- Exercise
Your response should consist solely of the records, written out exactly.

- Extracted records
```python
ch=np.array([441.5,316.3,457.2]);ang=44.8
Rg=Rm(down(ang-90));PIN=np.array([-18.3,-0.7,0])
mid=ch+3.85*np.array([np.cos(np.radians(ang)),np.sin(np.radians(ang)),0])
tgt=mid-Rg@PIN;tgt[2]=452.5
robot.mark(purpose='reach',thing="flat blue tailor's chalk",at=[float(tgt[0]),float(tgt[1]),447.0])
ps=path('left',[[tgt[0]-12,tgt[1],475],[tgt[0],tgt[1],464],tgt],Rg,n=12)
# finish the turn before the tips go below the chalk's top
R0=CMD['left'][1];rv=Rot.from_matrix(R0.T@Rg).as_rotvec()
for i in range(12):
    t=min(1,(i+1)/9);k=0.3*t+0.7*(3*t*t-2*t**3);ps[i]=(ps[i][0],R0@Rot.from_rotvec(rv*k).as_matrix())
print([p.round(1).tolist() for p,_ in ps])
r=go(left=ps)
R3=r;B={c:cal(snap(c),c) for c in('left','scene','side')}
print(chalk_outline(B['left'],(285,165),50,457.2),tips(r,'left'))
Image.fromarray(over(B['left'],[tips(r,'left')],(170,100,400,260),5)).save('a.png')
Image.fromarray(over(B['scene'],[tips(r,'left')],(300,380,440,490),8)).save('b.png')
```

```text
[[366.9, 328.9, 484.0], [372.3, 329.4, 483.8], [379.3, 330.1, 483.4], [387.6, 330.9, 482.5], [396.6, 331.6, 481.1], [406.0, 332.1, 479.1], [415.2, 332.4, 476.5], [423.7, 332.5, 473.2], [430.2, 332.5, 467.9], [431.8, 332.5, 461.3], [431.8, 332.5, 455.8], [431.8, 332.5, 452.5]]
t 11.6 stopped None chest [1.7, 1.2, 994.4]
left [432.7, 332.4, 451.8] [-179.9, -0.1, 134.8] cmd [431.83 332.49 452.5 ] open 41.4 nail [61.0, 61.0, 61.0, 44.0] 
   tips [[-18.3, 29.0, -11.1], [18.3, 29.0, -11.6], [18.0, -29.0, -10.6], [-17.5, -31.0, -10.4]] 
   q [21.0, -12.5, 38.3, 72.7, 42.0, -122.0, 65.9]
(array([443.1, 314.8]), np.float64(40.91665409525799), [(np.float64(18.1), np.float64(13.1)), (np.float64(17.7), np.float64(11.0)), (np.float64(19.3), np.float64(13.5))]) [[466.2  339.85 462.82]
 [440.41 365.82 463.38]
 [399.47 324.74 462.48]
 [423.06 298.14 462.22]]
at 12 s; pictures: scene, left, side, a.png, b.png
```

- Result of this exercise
```python
ch=np.array([441.5,316.3,457.2]);ang=44.8
Rg=Rm(down(ang-90));PIN=np.array([-18.3,-0.7,0])
mid=ch+3.85*np.array([np.cos(np.radians(ang)),np.sin(np.radians(ang)),0])
tgt=mid-Rg@PIN;tgt[2]=452.5
robot.mark(purpose='reach',thing="flat blue tailor's chalk",at=[float(tgt[0]),float(tgt[1]),447.0])
ps=path('left',[[tgt[0]-12,tgt[1],475],[tgt[0],tgt[1],464],tgt],Rg,n=12)
# finish the turn before the tips go below the chalk's top
R0=CMD['left'][1];rv=Rot.from_matrix(R0.T@Rg).as_rotvec()
for i in range(12):
    t=min(1,(i+1)/9);k=0.3*t+0.7*(3*t*t-2*t**3);ps[i]=(ps[i][0],R0@Rot.from_rotvec(rv*k).as_matrix())
print([p.round(1).tolist() for p,_ in ps])
r=go(left=ps)
R3=r;B={c:cal(snap(c),c) for c in('left','scene','side')}
print(chalk_outline(B['left'],(285,165),50,457.2),tips(r,'left'))
Image.fromarray(over(B['left'],[tips(r,'left')],(170,100,400,260),5)).save('a.png')
Image.fromarray(over(B['scene'],[tips(r,'left')],(300,380,440,490),8)).save('b.png')
```

```text
[[366.9, 328.9, 484.0], [372.3, 329.4, 483.8], [379.3, 330.1, 483.4], [387.6, 330.9, 482.5], [396.6, 331.6, 481.1], [406.0, 332.1, 479.1], [415.2, 332.4, 476.5], [423.7, 332.5, 473.2], [430.2, 332.5, 467.9], [431.8, 332.5, 461.3], [431.8, 332.5, 455.8], [431.8, 332.5, 452.5]]
t 11.6 stopped None chest [1.7, 1.2, 994.4]
left [432.7, 332.4, 451.8] [-179.9, -0.1, 134.8] cmd [431.83 332.49 452.5 ] open 41.4 nail [61.0, 61.0, 61.0, 44.0] 
   tips [[-18.3, 29.0, -11.1], [18.3, 29.0, -11.6], [18.0, -29.0, -10.6], [-17.5, -31.0, -10.4]] 
   q [21.0, -12.5, 38.3, 72.7, 42.0, -122.0, 65.9]
(array([443.1, 314.8]), np.float64(40.91665409525799), [(np.float64(18.1), np.float64(13.1)), (np.float64(17.7), np.float64(11.0)), (np.float64(19.3), np.float64(13.5))]) [[466.2  339.85 462.82]
 [440.41 365.82 463.38]
 [399.47 324.74 462.48]
 [423.06 298.14 462.22]]
at 12 s; pictures: scene, left, side, a.png, b.png
```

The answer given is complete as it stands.